While the raw play has very different focuses, that doesn't mean we can't learn and use a lot from HoMM. HoMM has more focus on heroes, but that is mostly because MoM didn't have the scope to do even more than it already did. Logically, there is going to be more focus on heroes then MoM originally had, just because there is a demand for it. If you have a few static heroes with no options, then players would feel cheated. AoW at least had the options of specilizing heroes in different areas.
The other thing is HoMM had much simpler resource management (no building something over x turns at -x per turn). it was a flat payment and you get it. you saved many different resources beyond just gold, and units were available on a per-week basis.
AoW used the HoMM style of caputuring locations, rather than MoM which uses more of civilization style resource gathering. So this game its hard to say exactly where it will end up. (hopefully closer to the MoM/ Civ style)
tell me please, the fight in the Elemental is a real-time or turn base?
Think.. tactical combat Baldur's Gate-ish. The turns are there, but it's not turn-based, it's real-time and with a pause option.
Thx for your answer! Very disappointed, I thought would be like in "master of magic" or "age of wonders".
I'm still hoping we'll have an option to run it that way.
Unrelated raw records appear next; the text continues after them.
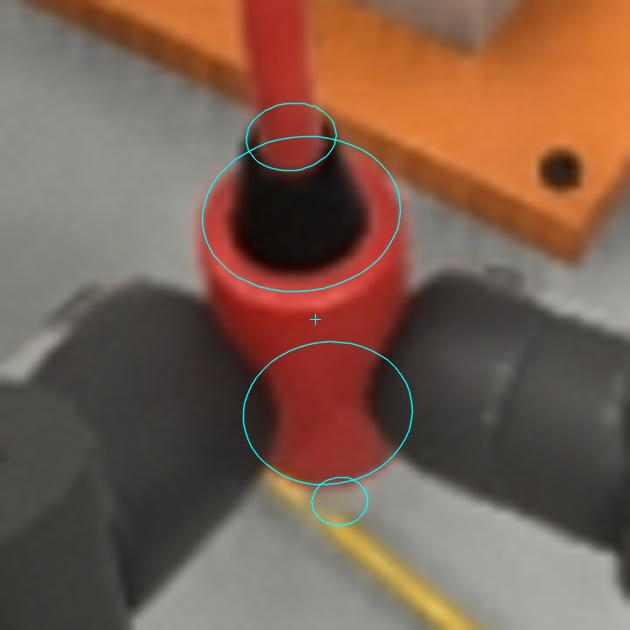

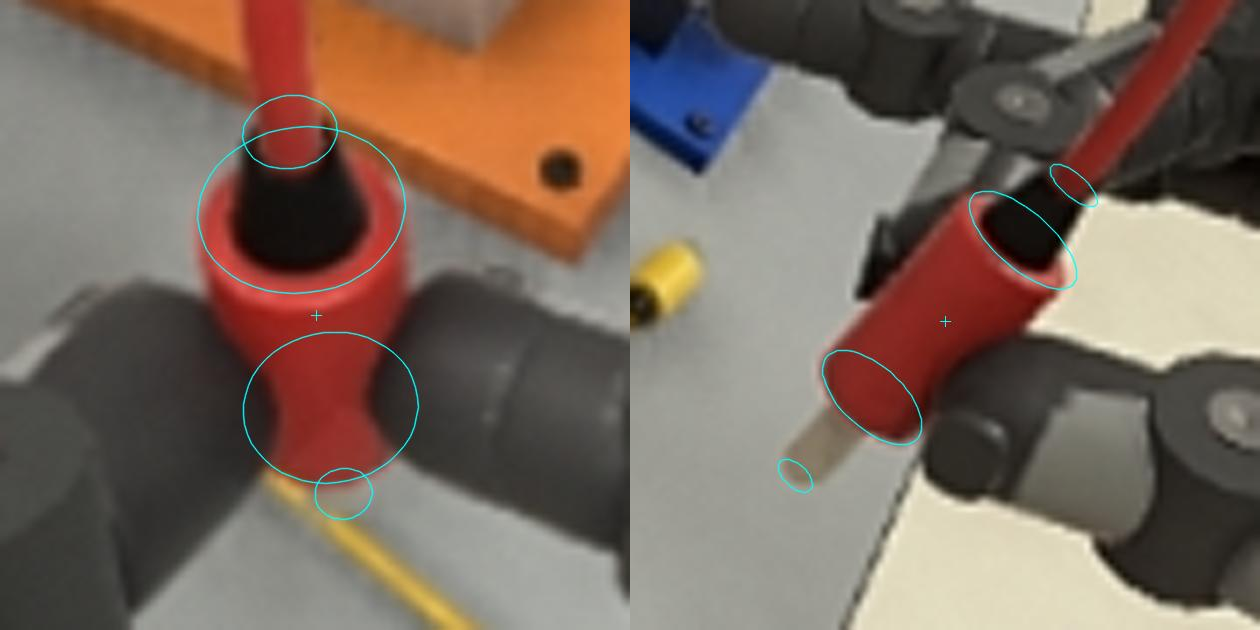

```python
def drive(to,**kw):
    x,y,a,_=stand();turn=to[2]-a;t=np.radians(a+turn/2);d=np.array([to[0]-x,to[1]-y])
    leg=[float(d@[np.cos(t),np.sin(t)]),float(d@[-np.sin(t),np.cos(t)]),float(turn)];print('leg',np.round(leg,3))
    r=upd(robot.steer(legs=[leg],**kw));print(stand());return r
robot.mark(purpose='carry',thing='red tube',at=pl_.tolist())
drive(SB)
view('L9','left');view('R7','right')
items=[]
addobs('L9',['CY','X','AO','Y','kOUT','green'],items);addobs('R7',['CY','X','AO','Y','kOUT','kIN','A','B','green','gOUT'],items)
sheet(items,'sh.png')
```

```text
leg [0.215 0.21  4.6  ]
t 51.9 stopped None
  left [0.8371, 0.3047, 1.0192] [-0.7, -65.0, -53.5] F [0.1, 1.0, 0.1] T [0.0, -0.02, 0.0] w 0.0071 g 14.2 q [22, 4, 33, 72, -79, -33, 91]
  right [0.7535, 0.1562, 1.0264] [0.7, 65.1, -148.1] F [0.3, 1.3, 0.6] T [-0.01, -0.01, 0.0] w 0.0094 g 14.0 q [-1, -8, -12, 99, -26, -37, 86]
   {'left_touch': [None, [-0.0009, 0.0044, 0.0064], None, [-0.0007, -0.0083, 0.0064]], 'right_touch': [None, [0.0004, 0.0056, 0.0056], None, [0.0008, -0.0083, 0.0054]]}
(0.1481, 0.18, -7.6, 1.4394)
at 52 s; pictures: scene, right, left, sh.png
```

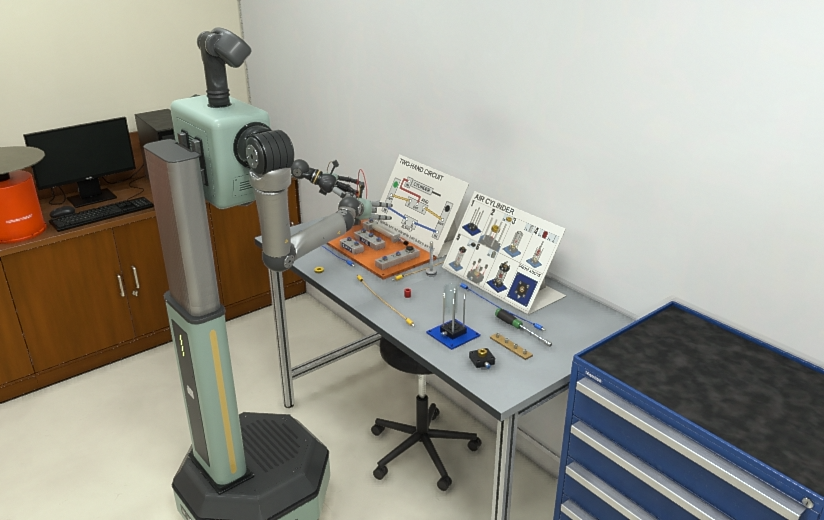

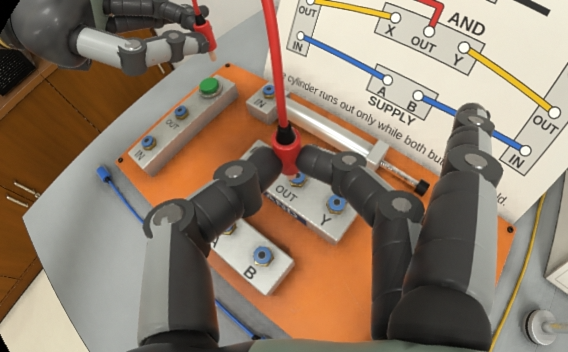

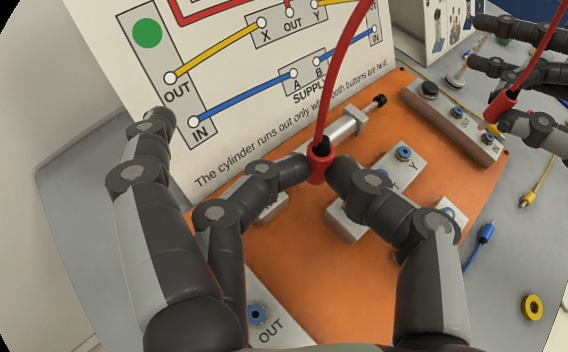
The term I've noticed devs use is "continuous turn-based," so if it is really turn-based, then we should be able to opt out of the continuous part if we really dislike a game that forces us to keep our hands on mouse &/or keyboard. But I fear that the plan is indeed for what rubes like me would just call "real-time" despite any marketing language.
Yes "real-time" in battles can become frustrating since the computer AIs can provide 100 different commands to 100 units within one second where the human player would be lucky to provide 3 different commands to 100 units within one second. This then becomes more of a test of how fast you can click the mouse and/or keyboard where careful strategic thinking is sacrificed.
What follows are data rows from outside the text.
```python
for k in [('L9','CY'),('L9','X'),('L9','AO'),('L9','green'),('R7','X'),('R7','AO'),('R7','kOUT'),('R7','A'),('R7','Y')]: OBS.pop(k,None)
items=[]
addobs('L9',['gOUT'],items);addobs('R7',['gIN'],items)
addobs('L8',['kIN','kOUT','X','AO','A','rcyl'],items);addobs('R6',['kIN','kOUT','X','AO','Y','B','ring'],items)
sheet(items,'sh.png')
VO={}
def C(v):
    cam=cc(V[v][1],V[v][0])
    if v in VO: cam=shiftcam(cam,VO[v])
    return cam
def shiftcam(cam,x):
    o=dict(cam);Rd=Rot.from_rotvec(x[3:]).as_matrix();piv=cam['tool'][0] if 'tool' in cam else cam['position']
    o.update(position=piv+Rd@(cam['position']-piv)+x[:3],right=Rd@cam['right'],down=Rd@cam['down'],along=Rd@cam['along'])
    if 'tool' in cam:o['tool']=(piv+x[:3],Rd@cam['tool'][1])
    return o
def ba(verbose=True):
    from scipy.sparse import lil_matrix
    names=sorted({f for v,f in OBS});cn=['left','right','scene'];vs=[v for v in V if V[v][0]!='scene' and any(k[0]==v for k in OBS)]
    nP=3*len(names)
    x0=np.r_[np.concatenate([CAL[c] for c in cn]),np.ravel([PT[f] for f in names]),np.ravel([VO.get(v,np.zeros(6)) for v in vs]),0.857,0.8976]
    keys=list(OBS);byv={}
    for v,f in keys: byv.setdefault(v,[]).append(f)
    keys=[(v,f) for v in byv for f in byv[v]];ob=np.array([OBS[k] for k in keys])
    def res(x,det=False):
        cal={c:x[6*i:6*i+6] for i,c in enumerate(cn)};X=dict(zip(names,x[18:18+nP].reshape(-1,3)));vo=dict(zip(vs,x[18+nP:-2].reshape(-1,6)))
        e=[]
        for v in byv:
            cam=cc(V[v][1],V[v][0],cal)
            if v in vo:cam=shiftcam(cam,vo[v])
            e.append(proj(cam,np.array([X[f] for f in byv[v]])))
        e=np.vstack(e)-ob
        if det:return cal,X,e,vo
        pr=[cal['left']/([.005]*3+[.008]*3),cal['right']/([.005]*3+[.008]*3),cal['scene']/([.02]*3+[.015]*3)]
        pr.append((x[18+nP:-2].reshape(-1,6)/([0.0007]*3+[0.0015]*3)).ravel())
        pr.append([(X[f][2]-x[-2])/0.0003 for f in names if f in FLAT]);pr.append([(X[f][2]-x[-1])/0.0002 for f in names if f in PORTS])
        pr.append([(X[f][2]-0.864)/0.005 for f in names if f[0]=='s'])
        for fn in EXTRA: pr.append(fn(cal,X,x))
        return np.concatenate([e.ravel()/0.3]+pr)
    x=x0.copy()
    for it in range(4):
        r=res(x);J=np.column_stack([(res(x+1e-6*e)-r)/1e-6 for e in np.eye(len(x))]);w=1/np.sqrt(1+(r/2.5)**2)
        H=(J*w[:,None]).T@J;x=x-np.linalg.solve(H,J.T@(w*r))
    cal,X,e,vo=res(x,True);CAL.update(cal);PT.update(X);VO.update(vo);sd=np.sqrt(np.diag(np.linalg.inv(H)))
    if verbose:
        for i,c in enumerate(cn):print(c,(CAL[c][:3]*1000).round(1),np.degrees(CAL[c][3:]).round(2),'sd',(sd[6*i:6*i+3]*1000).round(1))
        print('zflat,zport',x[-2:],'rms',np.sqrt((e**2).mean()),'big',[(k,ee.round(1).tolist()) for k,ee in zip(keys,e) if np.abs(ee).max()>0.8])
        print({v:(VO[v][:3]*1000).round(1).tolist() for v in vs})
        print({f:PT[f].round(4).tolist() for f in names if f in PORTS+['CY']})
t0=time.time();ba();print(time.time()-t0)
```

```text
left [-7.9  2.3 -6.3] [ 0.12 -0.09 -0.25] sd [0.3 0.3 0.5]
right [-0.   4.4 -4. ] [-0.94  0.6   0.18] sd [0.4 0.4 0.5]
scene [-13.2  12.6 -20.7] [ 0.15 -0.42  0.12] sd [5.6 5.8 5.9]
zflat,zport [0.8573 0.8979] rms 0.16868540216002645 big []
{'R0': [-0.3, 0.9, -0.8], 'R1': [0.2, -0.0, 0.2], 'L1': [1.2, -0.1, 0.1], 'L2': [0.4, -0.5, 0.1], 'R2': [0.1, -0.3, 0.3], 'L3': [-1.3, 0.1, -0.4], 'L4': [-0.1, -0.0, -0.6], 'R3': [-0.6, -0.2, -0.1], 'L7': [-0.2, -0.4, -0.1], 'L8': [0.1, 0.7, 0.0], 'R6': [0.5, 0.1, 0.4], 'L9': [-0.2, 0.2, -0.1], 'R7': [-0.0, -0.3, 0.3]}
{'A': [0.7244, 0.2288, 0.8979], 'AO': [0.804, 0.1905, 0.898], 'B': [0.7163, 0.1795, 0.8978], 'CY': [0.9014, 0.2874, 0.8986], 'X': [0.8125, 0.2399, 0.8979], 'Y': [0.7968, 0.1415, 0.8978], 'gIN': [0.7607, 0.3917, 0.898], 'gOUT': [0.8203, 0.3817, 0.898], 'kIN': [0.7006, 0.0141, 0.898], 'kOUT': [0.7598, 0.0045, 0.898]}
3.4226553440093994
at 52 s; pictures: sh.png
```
The only real-time strategy game I know which allowed for fair gameplay was the original Stronghold from Firefly Studios. Here the game allowed you to adjust the game speed from fast to very very slow which allowed a human player to provide 100 different commands to 100 units within one second of the games time. If only this game allowed for larger map sizes.... ugggh!
Need a "turn base", these games are very few and Real time game a lot. Dow2, SC2, Brigade E5:New Jagged Union and many others. waiting disciples3 и jagged aliance3. Sorry my bad English.
Because they have given us no info about it really (besides half-statements given by frogboy indicating that it isn't complete yet), we don't know. I have the same impression as Luckmann, though I can't imagine they would let us fans of MoM, AoW, HoMM style turn based combat down.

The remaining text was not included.